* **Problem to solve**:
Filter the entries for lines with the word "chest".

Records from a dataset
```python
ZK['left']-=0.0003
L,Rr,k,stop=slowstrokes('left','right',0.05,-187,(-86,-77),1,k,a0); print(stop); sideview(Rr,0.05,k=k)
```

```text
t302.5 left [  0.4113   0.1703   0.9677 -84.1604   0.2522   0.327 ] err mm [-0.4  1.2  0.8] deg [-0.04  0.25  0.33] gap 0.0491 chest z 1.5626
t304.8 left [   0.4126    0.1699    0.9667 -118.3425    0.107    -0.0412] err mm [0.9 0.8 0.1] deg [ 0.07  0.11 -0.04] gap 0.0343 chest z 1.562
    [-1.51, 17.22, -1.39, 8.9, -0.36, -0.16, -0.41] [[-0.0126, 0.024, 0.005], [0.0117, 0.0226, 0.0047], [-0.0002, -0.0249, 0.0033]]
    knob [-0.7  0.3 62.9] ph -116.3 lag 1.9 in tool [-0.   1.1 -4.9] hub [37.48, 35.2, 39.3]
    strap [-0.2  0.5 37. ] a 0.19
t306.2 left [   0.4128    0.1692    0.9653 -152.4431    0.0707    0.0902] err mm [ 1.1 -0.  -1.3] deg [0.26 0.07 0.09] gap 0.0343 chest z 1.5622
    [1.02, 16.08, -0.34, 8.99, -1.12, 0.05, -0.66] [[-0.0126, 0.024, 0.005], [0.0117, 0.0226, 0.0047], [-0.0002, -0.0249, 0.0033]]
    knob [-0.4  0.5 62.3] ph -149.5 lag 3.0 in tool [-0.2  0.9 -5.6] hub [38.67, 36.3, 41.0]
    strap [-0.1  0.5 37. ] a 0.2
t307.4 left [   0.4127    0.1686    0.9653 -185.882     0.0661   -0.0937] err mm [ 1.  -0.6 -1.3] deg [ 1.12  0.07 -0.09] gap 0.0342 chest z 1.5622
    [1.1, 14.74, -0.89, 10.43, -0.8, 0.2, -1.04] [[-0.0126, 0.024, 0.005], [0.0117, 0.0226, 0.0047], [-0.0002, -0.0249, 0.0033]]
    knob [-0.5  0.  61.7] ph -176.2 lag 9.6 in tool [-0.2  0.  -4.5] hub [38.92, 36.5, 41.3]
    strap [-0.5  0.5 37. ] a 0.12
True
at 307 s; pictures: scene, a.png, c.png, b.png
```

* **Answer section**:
t302.5 left [  0.4113   0.1703   0.9677 -84.1604   0.2522   0.327 ] err mm [-0.4  1.2  0.8] deg [-0.04  0.25  0.33] gap 0.0491 chest z 1.5626
t304.8 left [   0.4126    0.1699    0.9667 -118.3425    0.107    -0.0412] err mm [0.9 0.8 0.1] deg [ 0.07  0.11 -0.04] gap 0.0343 chest z 1.562
t306.2 left [   0.4128    0.1692    0.9653 -152.4431    0.0707    0.0902] err mm [ 1.1 -0.  -1.3] deg [0.26 0.07 0.09] gap 0.0343 chest z 1.5622
t307.4 left [   0.4127    0.1686    0.9653 -185.882     0.0661   -0.0937] err mm [ 1.  -0.6 -1.3] deg [ 1.12  0.07 -0.09] gap 0.0342 chest z 1.5622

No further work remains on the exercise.